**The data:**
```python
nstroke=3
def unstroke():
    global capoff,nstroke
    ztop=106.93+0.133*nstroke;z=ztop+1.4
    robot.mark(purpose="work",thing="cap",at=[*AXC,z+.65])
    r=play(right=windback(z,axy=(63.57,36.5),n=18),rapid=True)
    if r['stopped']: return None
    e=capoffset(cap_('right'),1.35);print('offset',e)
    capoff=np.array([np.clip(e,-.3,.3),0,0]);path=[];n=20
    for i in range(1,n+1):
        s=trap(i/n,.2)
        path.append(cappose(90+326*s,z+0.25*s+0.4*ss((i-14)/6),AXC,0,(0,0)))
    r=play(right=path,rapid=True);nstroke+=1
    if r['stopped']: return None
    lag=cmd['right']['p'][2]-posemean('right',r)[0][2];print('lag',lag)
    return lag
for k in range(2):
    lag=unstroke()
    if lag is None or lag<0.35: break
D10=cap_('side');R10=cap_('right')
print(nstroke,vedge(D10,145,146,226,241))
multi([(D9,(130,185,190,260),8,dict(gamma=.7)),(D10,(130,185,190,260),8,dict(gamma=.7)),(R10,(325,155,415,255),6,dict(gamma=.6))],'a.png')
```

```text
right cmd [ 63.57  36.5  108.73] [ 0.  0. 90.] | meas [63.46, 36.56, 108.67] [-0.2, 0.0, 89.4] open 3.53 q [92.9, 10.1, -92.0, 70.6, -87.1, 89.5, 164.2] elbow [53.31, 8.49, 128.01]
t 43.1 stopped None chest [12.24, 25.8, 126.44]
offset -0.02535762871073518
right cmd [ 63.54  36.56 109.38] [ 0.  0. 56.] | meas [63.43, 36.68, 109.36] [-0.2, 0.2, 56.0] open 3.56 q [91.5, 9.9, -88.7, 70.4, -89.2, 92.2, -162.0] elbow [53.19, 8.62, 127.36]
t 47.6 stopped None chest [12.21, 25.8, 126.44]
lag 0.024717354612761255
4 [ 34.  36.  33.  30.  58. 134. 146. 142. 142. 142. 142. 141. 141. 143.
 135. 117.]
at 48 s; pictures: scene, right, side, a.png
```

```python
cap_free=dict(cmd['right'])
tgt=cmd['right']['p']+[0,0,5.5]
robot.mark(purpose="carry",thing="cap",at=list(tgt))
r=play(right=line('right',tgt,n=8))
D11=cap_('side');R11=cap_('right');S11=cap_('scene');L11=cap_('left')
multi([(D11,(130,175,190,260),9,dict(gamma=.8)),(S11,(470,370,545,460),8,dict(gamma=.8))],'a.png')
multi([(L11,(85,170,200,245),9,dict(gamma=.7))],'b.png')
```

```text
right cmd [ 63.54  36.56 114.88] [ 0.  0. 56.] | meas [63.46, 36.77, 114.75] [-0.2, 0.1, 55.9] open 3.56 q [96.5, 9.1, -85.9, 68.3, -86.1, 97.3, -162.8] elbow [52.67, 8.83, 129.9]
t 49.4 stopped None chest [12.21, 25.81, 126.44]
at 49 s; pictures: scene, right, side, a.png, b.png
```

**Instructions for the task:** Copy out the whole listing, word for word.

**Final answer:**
```python
nstroke=3
def unstroke():
    global capoff,nstroke
    ztop=106.93+0.133*nstroke;z=ztop+1.4
    robot.mark(purpose="work",thing="cap",at=[*AXC,z+.65])
    r=play(right=windback(z,axy=(63.57,36.5),n=18),rapid=True)
    if r['stopped']: return None
    e=capoffset(cap_('right'),1.35);print('offset',e)
    capoff=np.array([np.clip(e,-.3,.3),0,0]);path=[];n=20
    for i in range(1,n+1):
        s=trap(i/n,.2)
        path.append(cappose(90+326*s,z+0.25*s+0.4*ss((i-14)/6),AXC,0,(0,0)))
    r=play(right=path,rapid=True);nstroke+=1
    if r['stopped']: return None
    lag=cmd['right']['p'][2]-posemean('right',r)[0][2];print('lag',lag)
    return lag
for k in range(2):
    lag=unstroke()
    if lag is None or lag<0.35: break
D10=cap_('side');R10=cap_('right')
print(nstroke,vedge(D10,145,146,226,241))
multi([(D9,(130,185,190,260),8,dict(gamma=.7)),(D10,(130,185,190,260),8,dict(gamma=.7)),(R10,(325,155,415,255),6,dict(gamma=.6))],'a.png')
```

```text
right cmd [ 63.57  36.5  108.73] [ 0.  0. 90.] | meas [63.46, 36.56, 108.67] [-0.2, 0.0, 89.4] open 3.53 q [92.9, 10.1, -92.0, 70.6, -87.1, 89.5, 164.2] elbow [53.31, 8.49, 128.01]
t 43.1 stopped None chest [12.24, 25.8, 126.44]
offset -0.02535762871073518
right cmd [ 63.54  36.56 109.38] [ 0.  0. 56.] | meas [63.43, 36.68, 109.36] [-0.2, 0.2, 56.0] open 3.56 q [91.5, 9.9, -88.7, 70.4, -89.2, 92.2, -162.0] elbow [53.19, 8.62, 127.36]
t 47.6 stopped None chest [12.21, 25.8, 126.44]
lag 0.024717354612761255
4 [ 34.  36.  33.  30.  58. 134. 146. 142. 142. 142. 142. 141. 141. 143.
 135. 117.]
at 48 s; pictures: scene, right, side, a.png
```

```python
cap_free=dict(cmd['right'])
tgt=cmd['right']['p']+[0,0,5.5]
robot.mark(purpose="carry",thing="cap",at=list(tgt))
r=play(right=line('right',tgt,n=8))
D11=cap_('side');R11=cap_('right');S11=cap_('scene');L11=cap_('left')
multi([(D11,(130,175,190,260),9,dict(gamma=.8)),(S11,(470,370,545,460),8,dict(gamma=.8))],'a.png')
multi([(L11,(85,170,200,245),9,dict(gamma=.7))],'b.png')
```

```text
right cmd [ 63.54  36.56 114.88] [ 0.  0. 56.] | meas [63.46, 36.77, 114.75] [-0.2, 0.1, 55.9] open 3.56 q [96.5, 9.1, -85.9, 68.3, -86.1, 97.3, -162.8] elbow [52.67, 8.83, 129.9]
t 49.4 stopped None chest [12.21, 25.81, 126.44]
at 49 s; pictures: scene, right, side, a.png, b.png
```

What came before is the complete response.